Rachel Kiddell-Monroe est membre du conseil d’administration de MSF-international. Dès le début de sa carrière, elle a renoncé à des opportunités d’emploi comme avocate pour se consacrer à défendre les droits des migrants et tenter d’améliorer les conditions dans lesquelles leur parcours migratoire se déroule. Ses actions l’ont menée en Indonésie, à Djibouti, au Rwanda, en République du Congo et dans de nombreux pays d’Amérique latine. Partout, elle a tenté avec ses collègues de créer « une île sécuritaire au milieu d’une mer d’atrocité » pour ces personnes qui sont dans l’obligation de quitter leurs pays, leurs racines, leurs traditions et leur langue à cause de conflits violents. « Il y a un coût humain réel à l’indifférence des pays envers les migrants. » Avec des images frappantes, elle a démontré la dure réalité des migrants dans leur pays d’origine et les enjeux liés à la santé auxquels ils sont confrontés, pour aider les participants à mieux comprendre l’état de santé des migrants lors de leur arrivée au Québec.  
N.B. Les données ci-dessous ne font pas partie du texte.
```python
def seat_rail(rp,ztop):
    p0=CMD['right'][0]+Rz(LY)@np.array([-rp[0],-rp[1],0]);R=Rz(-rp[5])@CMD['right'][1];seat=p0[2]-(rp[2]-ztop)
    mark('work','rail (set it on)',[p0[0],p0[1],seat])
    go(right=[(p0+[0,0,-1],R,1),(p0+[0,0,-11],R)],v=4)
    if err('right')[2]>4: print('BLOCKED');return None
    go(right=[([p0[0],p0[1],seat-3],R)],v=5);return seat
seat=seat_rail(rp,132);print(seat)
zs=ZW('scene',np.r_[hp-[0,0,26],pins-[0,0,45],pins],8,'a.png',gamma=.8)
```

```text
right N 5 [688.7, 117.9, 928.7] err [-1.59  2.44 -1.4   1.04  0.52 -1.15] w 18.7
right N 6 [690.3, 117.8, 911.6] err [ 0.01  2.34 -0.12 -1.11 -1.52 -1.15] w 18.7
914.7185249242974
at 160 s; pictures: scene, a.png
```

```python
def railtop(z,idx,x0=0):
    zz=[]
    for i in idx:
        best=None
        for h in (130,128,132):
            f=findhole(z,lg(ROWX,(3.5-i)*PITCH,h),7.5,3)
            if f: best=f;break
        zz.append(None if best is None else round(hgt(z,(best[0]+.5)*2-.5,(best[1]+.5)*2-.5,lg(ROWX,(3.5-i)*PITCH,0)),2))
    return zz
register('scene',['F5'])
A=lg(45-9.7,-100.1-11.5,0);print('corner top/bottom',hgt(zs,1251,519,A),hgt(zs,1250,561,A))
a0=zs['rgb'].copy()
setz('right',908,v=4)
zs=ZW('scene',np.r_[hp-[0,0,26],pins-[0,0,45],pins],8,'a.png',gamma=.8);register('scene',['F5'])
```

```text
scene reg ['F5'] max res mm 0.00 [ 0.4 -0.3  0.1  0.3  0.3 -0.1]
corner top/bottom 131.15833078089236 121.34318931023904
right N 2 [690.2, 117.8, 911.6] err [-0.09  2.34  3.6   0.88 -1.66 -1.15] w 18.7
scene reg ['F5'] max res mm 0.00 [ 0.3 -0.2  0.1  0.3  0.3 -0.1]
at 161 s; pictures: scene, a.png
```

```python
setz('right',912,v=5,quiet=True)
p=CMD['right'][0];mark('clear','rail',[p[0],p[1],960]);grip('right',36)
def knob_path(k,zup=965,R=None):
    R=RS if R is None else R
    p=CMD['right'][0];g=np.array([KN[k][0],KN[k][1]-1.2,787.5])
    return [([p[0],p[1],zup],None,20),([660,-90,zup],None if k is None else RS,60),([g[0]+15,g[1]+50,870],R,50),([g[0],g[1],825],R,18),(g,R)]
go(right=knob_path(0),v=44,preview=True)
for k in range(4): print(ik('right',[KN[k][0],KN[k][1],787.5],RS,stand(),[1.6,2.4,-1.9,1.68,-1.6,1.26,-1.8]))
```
À la suite des conférences, six ateliers étaient ouverts aux participants pour approfondir des sujets tels que la toxicomanie et la santé mentale, la barrière langagière, les enjeux liés à l’absence de statut et de couverture médicale pour les migrants dans leur pays d’accueil, et les approches en périnatalité auprès des mères vulnérables. De plus, l’Association médicale canadienne a offert l’atelier Advocacy et Leadership, où les participants ont pu mieux comprendre les principes de la défense des droits et comment devenir des médecins engagés pour plaider en faveur de l’accès aux soins de santé des populations migrantes.